Enquanto entra em guerra pelo país afora, o PCC precisa resolver ao mesmo tempo seus problemas internos.
Em um período de três meses, quatro homens, até então apontados como intocáveis na cúpula, foram assassinados por determinação da própria facção criminosa. As mortes geraram grande alarde e viraram tema na opinião pública.
Em dezembro do ano passado, Marcola cumpria o seu último mês de um ano em regime de isolamento. Pouco antes de ele ser liberado da solitária, seu amigo Edilson Borges Nogueira, o Biroska, foi assassinado dentro da penitenciária 1 de Presidente Venceslau.
No enterro de Biroska, houve explosão de fogos e grande presença de público. Dentro das prisões, a morte do criminoso, que havia sido expulso da cúpula do PCC porque sua companheira brigou com outras mulheres de presos dentro de um ônibus, não foi bem recebida.
O MP paulista apontou que a morte de Biroska poderia ter sido ordenada por Rogério Jeremias de Simone, o Gegê do Mangue. Ele era o principal líder da facção em liberdade entre fevereiro de 2017 e fevereiro de 2018, quando foi morto, junto com Fabiano Alves de Souza, o Paca.
Investigação da Polícia Civil aponta que Gegê e Paca estariam roubando dinheiro da própria facção. Alguns envolvidos no duplo homicídio foram presos, porém, detalhes do caso permanecem envoltos em mistério. Não se sabe, por exemplo, quem exatamente da cúpula do PCC deu autorização para as mortes. No enterro deles, e dentro do sistema penitenciário paulista, diferentemente da reação à morte de Biroska, houve silêncio.

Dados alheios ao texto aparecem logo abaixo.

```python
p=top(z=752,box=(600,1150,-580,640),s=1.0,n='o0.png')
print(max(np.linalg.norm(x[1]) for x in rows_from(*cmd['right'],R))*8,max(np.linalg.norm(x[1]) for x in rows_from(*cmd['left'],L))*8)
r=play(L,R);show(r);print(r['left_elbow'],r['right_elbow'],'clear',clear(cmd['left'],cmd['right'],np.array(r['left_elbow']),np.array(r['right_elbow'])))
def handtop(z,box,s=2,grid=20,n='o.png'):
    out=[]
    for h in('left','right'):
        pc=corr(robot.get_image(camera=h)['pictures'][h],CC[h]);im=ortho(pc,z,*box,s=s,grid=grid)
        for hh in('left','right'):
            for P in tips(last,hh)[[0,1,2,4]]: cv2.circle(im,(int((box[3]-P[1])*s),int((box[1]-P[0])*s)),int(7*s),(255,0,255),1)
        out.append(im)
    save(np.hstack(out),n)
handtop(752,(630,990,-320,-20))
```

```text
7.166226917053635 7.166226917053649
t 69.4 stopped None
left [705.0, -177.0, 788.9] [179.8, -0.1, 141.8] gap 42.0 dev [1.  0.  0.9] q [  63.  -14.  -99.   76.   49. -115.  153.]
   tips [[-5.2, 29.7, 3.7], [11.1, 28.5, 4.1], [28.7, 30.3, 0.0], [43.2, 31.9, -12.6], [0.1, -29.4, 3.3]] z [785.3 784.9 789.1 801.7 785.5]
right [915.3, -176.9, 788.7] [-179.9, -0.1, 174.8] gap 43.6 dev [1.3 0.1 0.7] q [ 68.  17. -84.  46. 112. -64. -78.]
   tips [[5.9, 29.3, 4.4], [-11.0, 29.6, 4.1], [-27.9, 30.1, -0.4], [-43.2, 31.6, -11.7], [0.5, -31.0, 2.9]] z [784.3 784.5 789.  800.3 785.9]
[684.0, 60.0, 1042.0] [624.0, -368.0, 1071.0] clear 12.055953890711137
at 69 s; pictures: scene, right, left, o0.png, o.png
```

"O PCC age como se fosse uma empresa. Porém, as empresas demitem. Eles, dependendo da situação, se consideram que houve uma traição, cumprem o estatuto: dependendo do grau da falta, alguns casos são pagos com a morte. Nos últimos casos [do início de 2018], foi por desvio de dinheiro", afirma o jornalista e escritor Josmar Jozino, autor de uma trilogia sobre o crime organizado paulista: "Cobras e Lagartos" (2005), "Casadas com o crime" (2008) e "Xeque-Mate: O tribunal do crime e os letais boinas pretas – Guerra sem fim" (2012).
Após as mortes de Gegê e Paca, três homens foram fuzilados no bairro do Tatuapé, na zona leste de São Paulo. A suspeita é a de que foram assassinados numa ação de queima de arquivo. Os dois primeiros, ainda em fevereiro, foram Eduardo Ferreira da Silva, o Borel, dentro de uma Mercedes-Benz, e Wagner Ferreira da Silva, o Cabelo Duro, em frente a um hotel.
Cabelo Duro, segundo o MP, estava no helicóptero que levou à morte Gegê e Paca em uma reserva indígena no Ceará. Em 23 de julho, foi a vez de Cláudio Roberto Ferreira, o Galo Cego, ser alvo de 70 tiros de fuzil dentro de um Audi Q3 blindado. Ele também estaria envolvido nas mortes de fevereiro.
Esta não é a primeira vez que o crime organizado de São Paulo mata seus membros mais renomados. Sempre que há um indício de ruptura dentro do grupo, aquele que está gerando discórdia é assassinado. Tem sido esta a regra.
A última crise interna relevante, antes da atual, aconteceu em novembro de 2005, quando o então número 2 da facção, Sandro Henrique da Silva Santos, o Gulu, e outras seis pessoas morreram a tiros em um período de dois dias.
"Em novembro de 2002, quando o Marcola assumiu a liderança do PCC, junto a ele tinha o Gulu --o grande traficante da Baixada. Os dois eram as duas lideranças iminentes. Depois dos sete mortos, o irmão de Gulu foi assassinado, a mãe teve de fugir e Marcola saiu fortalecido como o principal nome do PCC", relembra o pesquisador Bruno Paes Manso, do NEV-USP (Núcleo de Estudos da Violência da USP).